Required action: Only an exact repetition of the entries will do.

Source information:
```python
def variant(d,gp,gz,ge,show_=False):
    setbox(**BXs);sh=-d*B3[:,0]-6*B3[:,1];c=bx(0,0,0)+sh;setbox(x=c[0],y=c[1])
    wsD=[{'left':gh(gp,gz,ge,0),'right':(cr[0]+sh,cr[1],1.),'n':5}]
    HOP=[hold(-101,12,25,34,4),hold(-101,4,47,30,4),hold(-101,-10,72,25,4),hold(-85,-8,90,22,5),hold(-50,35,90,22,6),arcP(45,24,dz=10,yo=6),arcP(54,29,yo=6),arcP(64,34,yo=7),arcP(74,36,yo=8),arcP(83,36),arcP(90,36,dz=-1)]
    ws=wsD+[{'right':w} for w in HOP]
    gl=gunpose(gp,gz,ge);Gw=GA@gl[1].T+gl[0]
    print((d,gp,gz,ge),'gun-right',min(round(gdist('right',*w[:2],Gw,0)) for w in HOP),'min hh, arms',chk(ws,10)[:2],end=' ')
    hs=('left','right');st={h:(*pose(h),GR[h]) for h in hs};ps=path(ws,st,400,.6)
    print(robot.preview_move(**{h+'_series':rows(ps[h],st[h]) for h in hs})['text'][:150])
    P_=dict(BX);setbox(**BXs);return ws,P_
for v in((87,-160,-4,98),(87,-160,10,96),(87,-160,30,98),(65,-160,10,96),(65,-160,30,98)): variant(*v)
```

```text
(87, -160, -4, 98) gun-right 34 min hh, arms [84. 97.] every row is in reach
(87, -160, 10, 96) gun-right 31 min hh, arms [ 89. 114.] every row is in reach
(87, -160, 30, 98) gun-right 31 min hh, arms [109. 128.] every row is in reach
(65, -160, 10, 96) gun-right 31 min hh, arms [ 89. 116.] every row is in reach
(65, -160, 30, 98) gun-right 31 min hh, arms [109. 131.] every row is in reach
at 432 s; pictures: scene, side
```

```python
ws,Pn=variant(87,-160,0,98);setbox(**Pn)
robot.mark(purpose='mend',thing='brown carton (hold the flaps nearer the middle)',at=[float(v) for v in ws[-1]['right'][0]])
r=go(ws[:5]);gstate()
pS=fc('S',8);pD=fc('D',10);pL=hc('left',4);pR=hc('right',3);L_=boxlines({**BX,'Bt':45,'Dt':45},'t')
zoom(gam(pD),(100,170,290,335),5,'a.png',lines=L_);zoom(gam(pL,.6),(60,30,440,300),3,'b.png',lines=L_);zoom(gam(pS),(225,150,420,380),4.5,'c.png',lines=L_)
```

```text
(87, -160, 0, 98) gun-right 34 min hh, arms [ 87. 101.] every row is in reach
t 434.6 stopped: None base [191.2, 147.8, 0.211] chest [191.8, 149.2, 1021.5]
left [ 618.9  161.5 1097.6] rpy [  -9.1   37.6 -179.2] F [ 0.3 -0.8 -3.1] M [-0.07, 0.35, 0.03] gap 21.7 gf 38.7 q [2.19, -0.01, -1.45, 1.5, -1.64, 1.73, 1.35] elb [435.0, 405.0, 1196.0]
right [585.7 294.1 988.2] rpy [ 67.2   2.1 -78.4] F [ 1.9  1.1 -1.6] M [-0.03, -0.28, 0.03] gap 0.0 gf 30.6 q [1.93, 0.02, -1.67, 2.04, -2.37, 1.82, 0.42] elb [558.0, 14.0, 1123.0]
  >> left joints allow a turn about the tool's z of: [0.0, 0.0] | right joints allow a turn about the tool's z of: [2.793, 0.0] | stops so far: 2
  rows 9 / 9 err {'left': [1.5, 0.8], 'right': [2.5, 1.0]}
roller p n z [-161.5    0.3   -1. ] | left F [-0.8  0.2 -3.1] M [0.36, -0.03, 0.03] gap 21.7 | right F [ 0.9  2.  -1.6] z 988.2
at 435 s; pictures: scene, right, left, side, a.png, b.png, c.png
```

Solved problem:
```python
def variant(d,gp,gz,ge,show_=False):
    setbox(**BXs);sh=-d*B3[:,0]-6*B3[:,1];c=bx(0,0,0)+sh;setbox(x=c[0],y=c[1])
    wsD=[{'left':gh(gp,gz,ge,0),'right':(cr[0]+sh,cr[1],1.),'n':5}]
    HOP=[hold(-101,12,25,34,4),hold(-101,4,47,30,4),hold(-101,-10,72,25,4),hold(-85,-8,90,22,5),hold(-50,35,90,22,6),arcP(45,24,dz=10,yo=6),arcP(54,29,yo=6),arcP(64,34,yo=7),arcP(74,36,yo=8),arcP(83,36),arcP(90,36,dz=-1)]
    ws=wsD+[{'right':w} for w in HOP]
    gl=gunpose(gp,gz,ge);Gw=GA@gl[1].T+gl[0]
    print((d,gp,gz,ge),'gun-right',min(round(gdist('right',*w[:2],Gw,0)) for w in HOP),'min hh, arms',chk(ws,10)[:2],end=' ')
    hs=('left','right');st={h:(*pose(h),GR[h]) for h in hs};ps=path(ws,st,400,.6)
    print(robot.preview_move(**{h+'_series':rows(ps[h],st[h]) for h in hs})['text'][:150])
    P_=dict(BX);setbox(**BXs);return ws,P_
for v in((87,-160,-4,98),(87,-160,10,96),(87,-160,30,98),(65,-160,10,96),(65,-160,30,98)): variant(*v)
```

```text
(87, -160, -4, 98) gun-right 34 min hh, arms [84. 97.] every row is in reach
(87, -160, 10, 96) gun-right 31 min hh, arms [ 89. 114.] every row is in reach
(87, -160, 30, 98) gun-right 31 min hh, arms [109. 128.] every row is in reach
(65, -160, 10, 96) gun-right 31 min hh, arms [ 89. 116.] every row is in reach
(65, -160, 30, 98) gun-right 31 min hh, arms [109. 131.] every row is in reach
at 432 s; pictures: scene, side
```

```python
ws,Pn=variant(87,-160,0,98);setbox(**Pn)
robot.mark(purpose='mend',thing='brown carton (hold the flaps nearer the middle)',at=[float(v) for v in ws[-1]['right'][0]])
r=go(ws[:5]);gstate()
pS=fc('S',8);pD=fc('D',10);pL=hc('left',4);pR=hc('right',3);L_=boxlines({**BX,'Bt':45,'Dt':45},'t')
zoom(gam(pD),(100,170,290,335),5,'a.png',lines=L_);zoom(gam(pL,.6),(60,30,440,300),3,'b.png',lines=L_);zoom(gam(pS),(225,150,420,380),4.5,'c.png',lines=L_)
```

```text
(87, -160, 0, 98) gun-right 34 min hh, arms [ 87. 101.] every row is in reach
t 434.6 stopped: None base [191.2, 147.8, 0.211] chest [191.8, 149.2, 1021.5]
left [ 618.9  161.5 1097.6] rpy [  -9.1   37.6 -179.2] F [ 0.3 -0.8 -3.1] M [-0.07, 0.35, 0.03] gap 21.7 gf 38.7 q [2.19, -0.01, -1.45, 1.5, -1.64, 1.73, 1.35] elb [435.0, 405.0, 1196.0]
right [585.7 294.1 988.2] rpy [ 67.2   2.1 -78.4] F [ 1.9  1.1 -1.6] M [-0.03, -0.28, 0.03] gap 0.0 gf 30.6 q [1.93, 0.02, -1.67, 2.04, -2.37, 1.82, 0.42] elb [558.0, 14.0, 1123.0]
  >> left joints allow a turn about the tool's z of: [0.0, 0.0] | right joints allow a turn about the tool's z of: [2.793, 0.0] | stops so far: 2
  rows 9 / 9 err {'left': [1.5, 0.8], 'right': [2.5, 1.0]}
roller p n z [-161.5    0.3   -1. ] | left F [-0.8  0.2 -3.1] M [0.36, -0.03, 0.03] gap 21.7 | right F [ 0.9  2.  -1.6] z 988.2
at 435 s; pictures: scene, right, left, side, a.png, b.png, c.png
```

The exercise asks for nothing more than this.